Review: The Doors of the Sea
D.B. Hart’s treatise is a rejoinder to a problem perhaps as ancient as humanity itself: the philosophical problem of evil.
This earlier book by D.B. Hart, of Eastern Orthodox notoriety, is undeniably well-written but, at the same time, woefully underwhelming. The Doors of the Sea: Where Was God in the Tsunami? is a rejoinder to a problem perhaps as ancient as humanity itself: the philosophical problem of evil. This brief Christian apologia is a specific reaction to the tsunami disaster which thumped the island of Sumatra of western Indonesia in December 2004, laying waste to a quarter million people, 40% of which were children.
It’s a short read, at just 104 pages in length, though the sum of Hart’s theodicic denouements could be distilled to a trio of paragraphs, if not fewer.

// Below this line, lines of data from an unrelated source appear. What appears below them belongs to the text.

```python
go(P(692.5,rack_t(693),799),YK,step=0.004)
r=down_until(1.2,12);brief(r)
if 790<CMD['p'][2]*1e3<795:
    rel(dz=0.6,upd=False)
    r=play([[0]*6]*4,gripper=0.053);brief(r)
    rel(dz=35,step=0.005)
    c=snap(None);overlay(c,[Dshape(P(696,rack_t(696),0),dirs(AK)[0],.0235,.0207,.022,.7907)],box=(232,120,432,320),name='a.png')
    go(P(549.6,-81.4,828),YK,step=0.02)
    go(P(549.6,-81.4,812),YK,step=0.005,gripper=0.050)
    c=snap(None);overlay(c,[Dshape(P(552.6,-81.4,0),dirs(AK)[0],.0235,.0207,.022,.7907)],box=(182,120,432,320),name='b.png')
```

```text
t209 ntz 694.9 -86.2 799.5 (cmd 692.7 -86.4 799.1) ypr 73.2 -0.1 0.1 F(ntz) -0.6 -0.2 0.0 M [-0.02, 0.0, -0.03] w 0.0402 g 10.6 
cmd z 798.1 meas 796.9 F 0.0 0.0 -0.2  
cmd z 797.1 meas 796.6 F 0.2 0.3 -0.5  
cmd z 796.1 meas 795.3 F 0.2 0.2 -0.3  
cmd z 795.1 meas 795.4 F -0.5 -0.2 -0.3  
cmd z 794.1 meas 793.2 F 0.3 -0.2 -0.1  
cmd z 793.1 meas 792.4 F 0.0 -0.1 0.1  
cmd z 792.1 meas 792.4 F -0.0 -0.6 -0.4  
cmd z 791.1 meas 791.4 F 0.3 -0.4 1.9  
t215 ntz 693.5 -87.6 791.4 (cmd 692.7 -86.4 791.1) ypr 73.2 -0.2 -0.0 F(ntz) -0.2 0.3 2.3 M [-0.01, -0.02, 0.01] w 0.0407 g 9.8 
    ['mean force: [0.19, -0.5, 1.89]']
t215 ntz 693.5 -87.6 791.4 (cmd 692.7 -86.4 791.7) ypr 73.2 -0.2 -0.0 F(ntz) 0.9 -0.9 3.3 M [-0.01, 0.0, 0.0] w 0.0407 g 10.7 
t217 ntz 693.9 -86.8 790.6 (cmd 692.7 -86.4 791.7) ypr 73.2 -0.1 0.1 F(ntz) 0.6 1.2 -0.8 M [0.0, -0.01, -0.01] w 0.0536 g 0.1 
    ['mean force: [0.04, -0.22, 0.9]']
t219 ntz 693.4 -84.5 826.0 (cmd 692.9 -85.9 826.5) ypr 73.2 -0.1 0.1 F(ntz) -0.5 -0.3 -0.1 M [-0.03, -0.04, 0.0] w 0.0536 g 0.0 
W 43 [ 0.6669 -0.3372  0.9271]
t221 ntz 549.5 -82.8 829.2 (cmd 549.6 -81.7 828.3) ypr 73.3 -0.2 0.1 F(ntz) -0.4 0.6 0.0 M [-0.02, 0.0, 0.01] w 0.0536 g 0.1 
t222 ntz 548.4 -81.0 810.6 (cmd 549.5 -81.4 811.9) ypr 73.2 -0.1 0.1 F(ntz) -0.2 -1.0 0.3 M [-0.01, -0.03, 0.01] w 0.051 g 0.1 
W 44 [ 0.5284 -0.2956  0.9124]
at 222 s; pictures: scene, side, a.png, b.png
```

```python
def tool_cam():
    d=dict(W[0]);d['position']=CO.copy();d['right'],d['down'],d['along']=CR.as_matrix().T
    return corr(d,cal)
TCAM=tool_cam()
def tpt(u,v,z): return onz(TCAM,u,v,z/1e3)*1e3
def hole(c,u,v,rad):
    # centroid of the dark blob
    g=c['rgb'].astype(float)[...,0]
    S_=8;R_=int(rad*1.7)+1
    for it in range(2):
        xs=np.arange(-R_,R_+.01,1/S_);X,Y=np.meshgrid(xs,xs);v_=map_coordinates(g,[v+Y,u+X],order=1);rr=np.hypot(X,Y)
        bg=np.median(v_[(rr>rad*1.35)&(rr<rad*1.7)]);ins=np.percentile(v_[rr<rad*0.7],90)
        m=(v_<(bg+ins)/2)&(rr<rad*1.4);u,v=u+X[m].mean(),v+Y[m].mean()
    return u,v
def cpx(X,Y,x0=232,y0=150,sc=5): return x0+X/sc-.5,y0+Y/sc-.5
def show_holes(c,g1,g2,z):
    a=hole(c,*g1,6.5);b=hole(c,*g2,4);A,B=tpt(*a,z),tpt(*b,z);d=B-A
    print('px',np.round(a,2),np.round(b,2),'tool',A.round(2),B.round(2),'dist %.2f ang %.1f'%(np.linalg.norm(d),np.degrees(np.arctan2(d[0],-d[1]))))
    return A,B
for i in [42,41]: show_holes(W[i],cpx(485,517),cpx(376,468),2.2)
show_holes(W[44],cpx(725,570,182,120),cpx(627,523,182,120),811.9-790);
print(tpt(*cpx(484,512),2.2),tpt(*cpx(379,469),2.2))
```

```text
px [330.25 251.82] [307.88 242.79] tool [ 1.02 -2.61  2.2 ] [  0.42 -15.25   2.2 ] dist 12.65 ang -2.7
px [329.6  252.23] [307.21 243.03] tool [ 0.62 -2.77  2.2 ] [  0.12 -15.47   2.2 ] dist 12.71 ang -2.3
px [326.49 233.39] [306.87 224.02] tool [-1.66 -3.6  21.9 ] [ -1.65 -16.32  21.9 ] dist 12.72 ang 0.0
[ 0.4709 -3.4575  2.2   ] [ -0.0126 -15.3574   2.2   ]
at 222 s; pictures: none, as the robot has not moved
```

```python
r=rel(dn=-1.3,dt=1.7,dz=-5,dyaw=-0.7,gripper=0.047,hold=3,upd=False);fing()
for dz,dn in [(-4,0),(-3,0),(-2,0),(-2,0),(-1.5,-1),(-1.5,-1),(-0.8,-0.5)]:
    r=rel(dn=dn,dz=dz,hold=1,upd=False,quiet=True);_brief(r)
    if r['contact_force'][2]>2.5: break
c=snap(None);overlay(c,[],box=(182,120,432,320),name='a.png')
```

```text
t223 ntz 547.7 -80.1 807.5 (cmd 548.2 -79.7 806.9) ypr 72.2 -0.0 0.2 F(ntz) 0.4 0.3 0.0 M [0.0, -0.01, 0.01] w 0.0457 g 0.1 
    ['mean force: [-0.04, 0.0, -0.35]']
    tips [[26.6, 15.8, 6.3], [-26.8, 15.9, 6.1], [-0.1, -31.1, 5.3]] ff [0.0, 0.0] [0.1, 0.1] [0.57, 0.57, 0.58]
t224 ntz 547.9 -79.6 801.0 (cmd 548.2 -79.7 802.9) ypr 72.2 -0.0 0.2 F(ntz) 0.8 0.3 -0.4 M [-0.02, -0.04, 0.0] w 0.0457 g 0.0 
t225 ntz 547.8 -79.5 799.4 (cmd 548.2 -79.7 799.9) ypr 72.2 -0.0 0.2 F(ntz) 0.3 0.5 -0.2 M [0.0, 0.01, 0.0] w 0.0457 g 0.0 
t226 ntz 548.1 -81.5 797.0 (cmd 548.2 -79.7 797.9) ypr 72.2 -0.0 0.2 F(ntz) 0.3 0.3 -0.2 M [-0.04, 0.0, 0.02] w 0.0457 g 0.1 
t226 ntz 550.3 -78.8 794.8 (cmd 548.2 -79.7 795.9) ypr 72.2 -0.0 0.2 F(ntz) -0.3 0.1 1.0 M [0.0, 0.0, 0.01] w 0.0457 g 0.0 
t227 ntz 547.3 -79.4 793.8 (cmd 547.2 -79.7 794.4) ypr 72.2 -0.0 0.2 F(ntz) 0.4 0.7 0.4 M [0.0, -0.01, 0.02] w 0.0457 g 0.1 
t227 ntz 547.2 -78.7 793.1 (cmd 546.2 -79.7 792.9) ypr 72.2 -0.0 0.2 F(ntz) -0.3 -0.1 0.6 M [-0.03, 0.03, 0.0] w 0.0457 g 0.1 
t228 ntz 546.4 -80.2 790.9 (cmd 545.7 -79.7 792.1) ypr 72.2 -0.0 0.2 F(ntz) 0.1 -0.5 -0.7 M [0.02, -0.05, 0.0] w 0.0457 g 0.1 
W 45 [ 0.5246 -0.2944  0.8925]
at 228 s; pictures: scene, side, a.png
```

He fills the balance of the book with flowery prose and magniloquent diction which, while concordant with his other works, fails to elevate his reasoning to any higher significance. His cavernous vocabulary and polished writing are impressive in their own right, but ultimately serve no apparent purpose other than to cloak the tenuousness of his underlying arguments.
In responding to this greatest of theism’s challenges, Hart eschews any qualms in addressing the broad marketplace of worldviews — from the atheist to the materialist, the deist to the Christian theist. He pays little attention to nontheistic appeals, reserving his greatest admonishment for aberrant Christian theology, which he believes to be the larger problem. Hart takes specific contention with Calvinism, assailing its declaratively ‘unbiblical’ soteriology of limited atonement and double predestination in not particularly amicable language, and assumes an avuncular posture toward the John Pipers of evangelicalism who attempt to derive divine meaning and signs from natural catastrophe. He also gives preferential treatment, and rightly so, to the pangs of Dostoyevsky’s Ivan Karamazov as well as the deistic convictions of Voltaire.
The Privation Doctrine
Peeling past the layers of lofty speech reveals a frustratingly unsatisfactory and, indeed, historically banal strand of theology. While many of the classic approaches to the problem of evil are given their due, what is propounded here, at bottom, is an ectype of Augustinian theodicy circa 4th century, the idea that only good can come from God and evil is merely a privation of that goodness. Within this grid, evil is not viewed as a separate or distinct entity but relegated to various rungs in a hierarchy of goodness.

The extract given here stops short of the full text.